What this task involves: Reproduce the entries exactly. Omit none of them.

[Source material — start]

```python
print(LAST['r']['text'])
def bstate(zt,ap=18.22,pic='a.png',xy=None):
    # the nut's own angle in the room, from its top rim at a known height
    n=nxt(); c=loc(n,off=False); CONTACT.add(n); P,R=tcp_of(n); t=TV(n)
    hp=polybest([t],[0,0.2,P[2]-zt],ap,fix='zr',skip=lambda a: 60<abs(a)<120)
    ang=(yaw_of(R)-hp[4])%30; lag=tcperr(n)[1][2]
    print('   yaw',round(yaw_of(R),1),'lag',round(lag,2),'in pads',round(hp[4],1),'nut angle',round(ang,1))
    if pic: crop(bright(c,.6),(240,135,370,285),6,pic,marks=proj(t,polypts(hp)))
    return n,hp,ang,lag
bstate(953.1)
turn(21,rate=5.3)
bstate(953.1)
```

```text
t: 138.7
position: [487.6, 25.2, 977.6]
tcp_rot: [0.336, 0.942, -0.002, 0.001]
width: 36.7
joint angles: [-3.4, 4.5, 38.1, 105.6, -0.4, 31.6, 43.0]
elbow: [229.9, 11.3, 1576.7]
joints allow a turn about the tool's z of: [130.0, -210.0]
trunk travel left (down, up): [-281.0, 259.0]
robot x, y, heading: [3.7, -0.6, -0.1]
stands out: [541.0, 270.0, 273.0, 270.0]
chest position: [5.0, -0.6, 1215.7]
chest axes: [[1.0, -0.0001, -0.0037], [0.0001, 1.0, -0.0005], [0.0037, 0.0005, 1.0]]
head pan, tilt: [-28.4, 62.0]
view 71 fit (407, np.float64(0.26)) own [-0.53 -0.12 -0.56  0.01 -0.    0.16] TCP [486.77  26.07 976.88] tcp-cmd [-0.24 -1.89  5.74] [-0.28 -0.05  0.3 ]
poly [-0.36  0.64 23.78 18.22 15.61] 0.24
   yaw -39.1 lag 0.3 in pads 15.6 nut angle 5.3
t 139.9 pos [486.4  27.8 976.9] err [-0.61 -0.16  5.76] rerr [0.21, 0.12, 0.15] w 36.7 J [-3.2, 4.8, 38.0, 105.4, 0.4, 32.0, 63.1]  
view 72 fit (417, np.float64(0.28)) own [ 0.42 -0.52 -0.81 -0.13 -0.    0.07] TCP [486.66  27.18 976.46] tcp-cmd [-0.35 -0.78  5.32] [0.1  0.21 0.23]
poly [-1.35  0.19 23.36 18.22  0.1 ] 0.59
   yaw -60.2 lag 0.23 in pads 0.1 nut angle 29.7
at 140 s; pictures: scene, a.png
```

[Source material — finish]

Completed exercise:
```python
print(LAST['r']['text'])
def bstate(zt,ap=18.22,pic='a.png',xy=None):
    # the nut's own angle in the room, from its top rim at a known height
    n=nxt(); c=loc(n,off=False); CONTACT.add(n); P,R=tcp_of(n); t=TV(n)
    hp=polybest([t],[0,0.2,P[2]-zt],ap,fix='zr',skip=lambda a: 60<abs(a)<120)
    ang=(yaw_of(R)-hp[4])%30; lag=tcperr(n)[1][2]
    print('   yaw',round(yaw_of(R),1),'lag',round(lag,2),'in pads',round(hp[4],1),'nut angle',round(ang,1))
    if pic: crop(bright(c,.6),(240,135,370,285),6,pic,marks=proj(t,polypts(hp)))
    return n,hp,ang,lag
bstate(953.1)
turn(21,rate=5.3)
bstate(953.1)
```

```text
t: 138.7
position: [487.6, 25.2, 977.6]
tcp_rot: [0.336, 0.942, -0.002, 0.001]
width: 36.7
joint angles: [-3.4, 4.5, 38.1, 105.6, -0.4, 31.6, 43.0]
elbow: [229.9, 11.3, 1576.7]
joints allow a turn about the tool's z of: [130.0, -210.0]
trunk travel left (down, up): [-281.0, 259.0]
robot x, y, heading: [3.7, -0.6, -0.1]
stands out: [541.0, 270.0, 273.0, 270.0]
chest position: [5.0, -0.6, 1215.7]
chest axes: [[1.0, -0.0001, -0.0037], [0.0001, 1.0, -0.0005], [0.0037, 0.0005, 1.0]]
head pan, tilt: [-28.4, 62.0]
view 71 fit (407, np.float64(0.26)) own [-0.53 -0.12 -0.56  0.01 -0.    0.16] TCP [486.77  26.07 976.88] tcp-cmd [-0.24 -1.89  5.74] [-0.28 -0.05  0.3 ]
poly [-0.36  0.64 23.78 18.22 15.61] 0.24
   yaw -39.1 lag 0.3 in pads 15.6 nut angle 5.3
t 139.9 pos [486.4  27.8 976.9] err [-0.61 -0.16  5.76] rerr [0.21, 0.12, 0.15] w 36.7 J [-3.2, 4.8, 38.0, 105.4, 0.4, 32.0, 63.1]  
view 72 fit (417, np.float64(0.28)) own [ 0.42 -0.52 -0.81 -0.13 -0.    0.07] TCP [486.66  27.18 976.46] tcp-cmd [-0.35 -0.78  5.32] [0.1  0.21 0.23]
poly [-1.35  0.19 23.36 18.22  0.1 ] 0.59
   yaw -60.2 lag 0.23 in pads 0.1 nut angle 29.7
at 140 s; pictures: scene, a.png
```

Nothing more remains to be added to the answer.